Der Numerus bleibt am Zahladjektiv und an der Kongruenz mit dem finiten Verb erkennbar:

Ein Kilo Reis trägt sich leicht. Zehn Kilo Reis tragen sich weniger leicht.

Bei mehrsilbigen Maßausdrücke im Femininum wird der Plural regelmäßig markiert, z. B.:

sieben Tonnen, vier Tassen Tee, zwei Schüsseln Suppe

Im Gegensatz zum Deutschen steht im Französischen bei pluralischen Maßkonstruktionen die Maßeinheit meistens im Plural (trois douzaines, dix kilos, aber cent pour cent).

Das Verhältnis zwischen dem Maßausdruck und dem zu Messenden wird durch die obligatorische Verwendung der Präposition de ausgedrückt: dix kilos de pommes, deux verres de vin.
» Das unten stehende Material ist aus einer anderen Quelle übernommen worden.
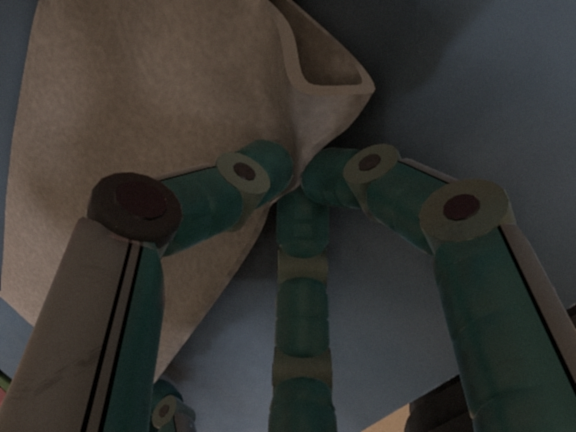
Bei Maßkonstruktionen mit Behälterbezeichnungen besteht eine potentielle Fehlerquelle für Muttersprachler des Französischen in der Verwechslung der Beziehung von Behälter und Inhalt:

eine Tasse Tee = une tasse de thé aber eine Teetasse = une tasse à thé.

Kasuskongruenz zwischen dem Maßausdruck als Kopf und dem Stoffnamen als attribuierte Nominalphrase ist nur möglich, wenn der Stoffname kein bloßes Nomen darstellt, sondern selbst Begleiter besitzt (Adjektiv-/Partizipialphrasen), die Kasusmarkierungen tragen können, z. B.:

"und anschließend komme ich hierher, um mich mit einem Stück selbstgebackenem Kuchen zu stärken" [Frankfurter Rundschau, 10.11.1998]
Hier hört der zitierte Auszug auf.